Daaaleekooo jeszczeee? - nie byłam zbytnio zmęczona, ale niecierpliwiłam się.
Jeszcze tylko jakieś dwa kilometry, kochanie. - uśmiechnął się Joke.
Hmm, co to za miejsce, powiesz mi wreszcie?
Nie:D – szczerzył zęby zadowolony, że trzyma mnie w niepewności – ale na pewno ci się
spodoba.
Jeśli nie, to zażądam zwrotu pieniędzy.
Oboje wybuchnęliśmy śmiechem. Spojrzał na mnie ciepło, z czułością.
Joe! To nie film! - przypomniałam mu. Gdy kiedyś jechałam z Leszkiem, ten zapatrzył
się na mnie, zamiast na drogę, bo powiedziałam rzecz bardzo mądrą (że nie będę
„dziewczyną Jerseya”, tylko Alex Rock) i prawie spowodował wypadek. Gdy nazwałam
go piratem drogowym, stwierdził, że zrobiłby to przez sam mój wrzask. Super, wszyscy
zwalają winę na mnie, dzięki:<.
Jak oni robią to wszystko w tych filmach? - westchnął chłopak, nie mogąc znaleźć
odpowiedzi.
Nie wiem, ty pracujesz przy amerykańskich produkcjach. Ja grałam tylko w serialach i
mi wystarczy. - tak, Joe jest także aktorem, ale przede wszystkim zajmuje się muzyką.
Ja również i mimo małych rólek nie lubię, gdy nazywają mnie „aktorką”;/.
Nie lubisz pracy na planie?
Och, granie zbuntowanej punkówy było super:D! – przyznałam.
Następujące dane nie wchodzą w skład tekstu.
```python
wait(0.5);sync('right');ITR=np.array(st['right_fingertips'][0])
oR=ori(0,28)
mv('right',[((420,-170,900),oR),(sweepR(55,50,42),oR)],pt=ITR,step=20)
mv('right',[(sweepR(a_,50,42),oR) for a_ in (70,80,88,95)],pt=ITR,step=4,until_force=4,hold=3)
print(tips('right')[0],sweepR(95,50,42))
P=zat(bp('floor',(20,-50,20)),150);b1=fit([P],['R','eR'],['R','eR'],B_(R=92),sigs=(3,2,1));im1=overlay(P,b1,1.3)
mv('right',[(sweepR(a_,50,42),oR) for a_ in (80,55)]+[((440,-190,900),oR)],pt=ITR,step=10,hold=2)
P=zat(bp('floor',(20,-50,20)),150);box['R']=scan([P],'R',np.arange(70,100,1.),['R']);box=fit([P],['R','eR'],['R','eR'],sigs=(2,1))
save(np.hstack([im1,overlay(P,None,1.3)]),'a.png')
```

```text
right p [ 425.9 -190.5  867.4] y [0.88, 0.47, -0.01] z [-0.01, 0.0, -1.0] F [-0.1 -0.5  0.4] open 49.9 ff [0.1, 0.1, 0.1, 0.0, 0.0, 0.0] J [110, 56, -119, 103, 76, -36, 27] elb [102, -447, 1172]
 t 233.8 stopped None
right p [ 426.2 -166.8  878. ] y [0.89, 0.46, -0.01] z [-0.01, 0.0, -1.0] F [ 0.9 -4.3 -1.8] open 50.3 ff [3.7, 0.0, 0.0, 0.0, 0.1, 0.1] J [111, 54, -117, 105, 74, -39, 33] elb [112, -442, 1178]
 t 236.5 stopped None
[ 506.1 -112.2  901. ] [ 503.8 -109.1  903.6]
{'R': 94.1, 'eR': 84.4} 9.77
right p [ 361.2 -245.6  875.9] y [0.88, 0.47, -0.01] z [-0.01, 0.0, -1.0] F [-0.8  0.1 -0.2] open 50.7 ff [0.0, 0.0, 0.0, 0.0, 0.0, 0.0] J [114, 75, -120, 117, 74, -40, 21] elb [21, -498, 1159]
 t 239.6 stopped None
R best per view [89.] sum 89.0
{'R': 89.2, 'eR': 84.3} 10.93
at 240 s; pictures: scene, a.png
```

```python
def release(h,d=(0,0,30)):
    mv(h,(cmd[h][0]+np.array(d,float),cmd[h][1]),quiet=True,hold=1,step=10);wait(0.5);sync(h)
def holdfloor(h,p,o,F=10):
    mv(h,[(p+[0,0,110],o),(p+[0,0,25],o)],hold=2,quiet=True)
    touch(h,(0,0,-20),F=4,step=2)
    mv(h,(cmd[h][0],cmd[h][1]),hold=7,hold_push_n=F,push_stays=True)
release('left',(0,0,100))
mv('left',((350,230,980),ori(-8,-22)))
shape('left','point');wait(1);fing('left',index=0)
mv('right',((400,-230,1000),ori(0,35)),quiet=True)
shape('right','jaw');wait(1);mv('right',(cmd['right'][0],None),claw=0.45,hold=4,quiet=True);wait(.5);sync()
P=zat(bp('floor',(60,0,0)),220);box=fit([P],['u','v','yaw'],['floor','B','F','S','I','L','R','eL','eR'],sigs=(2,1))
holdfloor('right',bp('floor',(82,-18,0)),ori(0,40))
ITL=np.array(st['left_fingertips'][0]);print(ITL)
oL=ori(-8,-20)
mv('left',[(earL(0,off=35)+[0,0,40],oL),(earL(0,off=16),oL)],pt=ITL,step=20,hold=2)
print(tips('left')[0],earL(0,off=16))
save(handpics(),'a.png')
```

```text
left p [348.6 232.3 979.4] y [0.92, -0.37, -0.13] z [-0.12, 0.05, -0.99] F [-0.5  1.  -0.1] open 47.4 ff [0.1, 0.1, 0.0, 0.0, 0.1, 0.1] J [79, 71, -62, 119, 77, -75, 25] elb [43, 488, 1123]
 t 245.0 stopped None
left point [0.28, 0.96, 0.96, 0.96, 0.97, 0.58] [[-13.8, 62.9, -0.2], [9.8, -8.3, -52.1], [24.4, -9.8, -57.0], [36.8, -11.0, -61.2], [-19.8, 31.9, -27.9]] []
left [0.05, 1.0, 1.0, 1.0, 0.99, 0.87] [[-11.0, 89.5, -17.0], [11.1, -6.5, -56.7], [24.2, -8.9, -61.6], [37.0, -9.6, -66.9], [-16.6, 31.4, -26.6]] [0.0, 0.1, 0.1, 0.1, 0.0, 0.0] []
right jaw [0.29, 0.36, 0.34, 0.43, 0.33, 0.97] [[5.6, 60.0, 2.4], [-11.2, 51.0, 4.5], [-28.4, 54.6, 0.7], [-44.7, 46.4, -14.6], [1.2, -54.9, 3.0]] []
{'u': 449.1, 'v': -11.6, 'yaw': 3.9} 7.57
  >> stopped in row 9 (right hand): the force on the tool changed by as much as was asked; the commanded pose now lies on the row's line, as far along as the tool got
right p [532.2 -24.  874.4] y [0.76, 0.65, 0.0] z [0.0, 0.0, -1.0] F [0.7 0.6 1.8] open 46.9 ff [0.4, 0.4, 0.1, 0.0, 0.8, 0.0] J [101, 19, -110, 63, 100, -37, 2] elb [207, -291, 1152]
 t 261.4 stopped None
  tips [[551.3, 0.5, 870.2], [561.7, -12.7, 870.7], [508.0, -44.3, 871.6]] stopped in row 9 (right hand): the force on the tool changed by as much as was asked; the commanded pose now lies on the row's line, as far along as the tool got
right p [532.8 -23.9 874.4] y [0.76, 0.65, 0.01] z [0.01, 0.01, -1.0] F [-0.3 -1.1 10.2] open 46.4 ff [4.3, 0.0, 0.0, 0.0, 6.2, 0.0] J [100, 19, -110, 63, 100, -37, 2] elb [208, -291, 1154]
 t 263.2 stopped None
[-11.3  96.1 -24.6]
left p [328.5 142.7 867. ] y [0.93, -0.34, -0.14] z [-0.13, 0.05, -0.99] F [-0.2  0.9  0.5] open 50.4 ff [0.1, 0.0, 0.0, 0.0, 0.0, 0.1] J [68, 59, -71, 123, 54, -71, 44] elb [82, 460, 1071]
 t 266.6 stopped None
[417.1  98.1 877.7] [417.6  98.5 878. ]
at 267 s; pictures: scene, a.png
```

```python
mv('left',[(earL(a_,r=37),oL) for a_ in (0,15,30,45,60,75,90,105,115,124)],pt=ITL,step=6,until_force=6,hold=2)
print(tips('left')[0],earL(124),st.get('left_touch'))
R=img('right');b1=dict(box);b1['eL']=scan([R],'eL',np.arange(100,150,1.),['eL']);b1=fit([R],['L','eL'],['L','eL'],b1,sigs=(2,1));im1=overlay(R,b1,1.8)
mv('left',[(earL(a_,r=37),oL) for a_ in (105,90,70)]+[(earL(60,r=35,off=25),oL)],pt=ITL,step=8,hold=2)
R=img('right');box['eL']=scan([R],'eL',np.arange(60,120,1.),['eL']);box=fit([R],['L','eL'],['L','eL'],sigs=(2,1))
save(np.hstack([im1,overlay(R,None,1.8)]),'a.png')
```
Uwielbiam tę rolę! -
Wiesz, powinieneś chociaż na próbę nosić kolczyk w nosie, jak ja wtedy:D!
Ale nie miałaś naprawdę przedziurawionego nosa – zauważył.
Co ty, miałam!
Tak? - spojrzał na mnie zdumiony. - Przecież to wyjątkowo niebezpieczne! Jak babcia ci
na to pozwoliła?! Przecież miałaś tylko 14 lat!
Nie musiałam nigdy martwić się o zdanie rodziców.
Żartuję:D! - wybuchnęłam śmiechem.
Och, ty okrutna kobieto. To nie było zabawne.
To było bardzo zabawne i dobrze o ty wiesz:D.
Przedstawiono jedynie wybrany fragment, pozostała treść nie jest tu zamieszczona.